5) Build momentum with time and find new ways to challenge yourself. As time goes by, you will find that any activity you choose will get easier and more enjoyable. It’s easy to slip into a comfort zone at this stage. So watch for cues. When you find that your workout is all too easy, you’re no longer breaking a sweat or you’re beginning to drag your feet every day, give yourself a new challenge. Increase the distance you run, time yourself and try and do it faster, add a weights routine, experiment with a higher level of a course you may have picked. Find a small milestone to achieve and make it your new goal. Set yourself a new challenge and build up to it gradually.

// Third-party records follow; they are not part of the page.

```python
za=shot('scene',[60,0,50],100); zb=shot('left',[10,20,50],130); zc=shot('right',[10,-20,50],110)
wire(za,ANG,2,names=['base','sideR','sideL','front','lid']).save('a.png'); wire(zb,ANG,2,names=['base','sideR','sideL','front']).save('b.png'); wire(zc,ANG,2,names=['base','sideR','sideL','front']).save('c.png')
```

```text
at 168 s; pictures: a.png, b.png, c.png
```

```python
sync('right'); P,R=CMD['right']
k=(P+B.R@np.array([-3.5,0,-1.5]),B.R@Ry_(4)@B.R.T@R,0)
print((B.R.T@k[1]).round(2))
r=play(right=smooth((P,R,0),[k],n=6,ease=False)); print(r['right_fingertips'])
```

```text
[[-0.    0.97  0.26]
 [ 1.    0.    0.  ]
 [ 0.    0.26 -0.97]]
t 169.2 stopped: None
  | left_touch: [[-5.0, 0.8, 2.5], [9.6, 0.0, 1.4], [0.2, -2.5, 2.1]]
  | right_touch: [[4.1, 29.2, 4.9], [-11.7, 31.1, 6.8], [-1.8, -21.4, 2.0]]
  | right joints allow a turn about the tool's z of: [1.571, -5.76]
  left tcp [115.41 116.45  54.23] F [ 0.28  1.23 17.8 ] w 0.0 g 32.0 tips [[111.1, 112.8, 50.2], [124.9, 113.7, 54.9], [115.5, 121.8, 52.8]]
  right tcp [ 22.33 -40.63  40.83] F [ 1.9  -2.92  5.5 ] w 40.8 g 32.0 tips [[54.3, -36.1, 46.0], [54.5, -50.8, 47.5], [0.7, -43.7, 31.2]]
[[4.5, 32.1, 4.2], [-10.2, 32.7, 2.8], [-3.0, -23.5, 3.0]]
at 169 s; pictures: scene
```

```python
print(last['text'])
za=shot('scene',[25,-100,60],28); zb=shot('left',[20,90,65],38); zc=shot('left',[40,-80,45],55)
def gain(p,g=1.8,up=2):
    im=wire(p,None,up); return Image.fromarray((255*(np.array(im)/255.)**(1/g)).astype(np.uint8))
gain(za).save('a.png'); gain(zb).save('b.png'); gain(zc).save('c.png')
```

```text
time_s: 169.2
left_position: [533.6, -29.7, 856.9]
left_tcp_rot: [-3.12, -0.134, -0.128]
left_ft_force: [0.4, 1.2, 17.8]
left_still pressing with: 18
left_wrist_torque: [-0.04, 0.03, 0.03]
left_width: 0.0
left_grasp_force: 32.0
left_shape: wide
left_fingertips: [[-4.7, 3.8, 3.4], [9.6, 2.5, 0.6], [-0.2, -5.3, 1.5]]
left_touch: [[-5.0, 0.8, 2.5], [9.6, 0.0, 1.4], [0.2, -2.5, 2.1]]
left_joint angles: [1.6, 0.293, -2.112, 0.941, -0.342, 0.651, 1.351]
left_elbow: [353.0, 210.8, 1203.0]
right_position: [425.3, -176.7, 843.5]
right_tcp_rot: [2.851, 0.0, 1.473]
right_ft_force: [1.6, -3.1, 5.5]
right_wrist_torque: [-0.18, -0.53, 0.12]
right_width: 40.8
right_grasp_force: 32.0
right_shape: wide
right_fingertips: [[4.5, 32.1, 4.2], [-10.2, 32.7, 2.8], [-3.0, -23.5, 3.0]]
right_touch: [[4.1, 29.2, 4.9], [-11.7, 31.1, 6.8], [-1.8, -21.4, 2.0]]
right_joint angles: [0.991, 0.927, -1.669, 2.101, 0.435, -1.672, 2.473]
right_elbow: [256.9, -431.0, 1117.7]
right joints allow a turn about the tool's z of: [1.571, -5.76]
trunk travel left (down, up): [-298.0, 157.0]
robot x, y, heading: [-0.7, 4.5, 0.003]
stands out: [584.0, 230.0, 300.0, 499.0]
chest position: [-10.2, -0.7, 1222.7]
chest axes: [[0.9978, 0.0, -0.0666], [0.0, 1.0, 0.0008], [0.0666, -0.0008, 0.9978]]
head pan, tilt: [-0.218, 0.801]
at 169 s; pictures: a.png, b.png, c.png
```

6) Most important of all, reward yourself! Remember to always be kind on yourself. Thank your body for cooperating with your new challenge, pat yourself on the back for every day that you successfully beat down the inertia monster and clock your workout. Reward yourself in small ways that will not harm you. A massage at the end of the week, a coffee date with friends or loved ones, a new pair of trainers when you hit a target, find something you would like to keep as a reward, and ensure that you give it to yourself when you meet your target.

Once you get past the first two weeks you will that inertia begins to fade away. The daily endorphin rush can be addictive and the boost of energy keeps you upbeat and happy right through the day. With time, once you have made fitness a daily habit in your routine, you will find it hard to give it up. Good luck!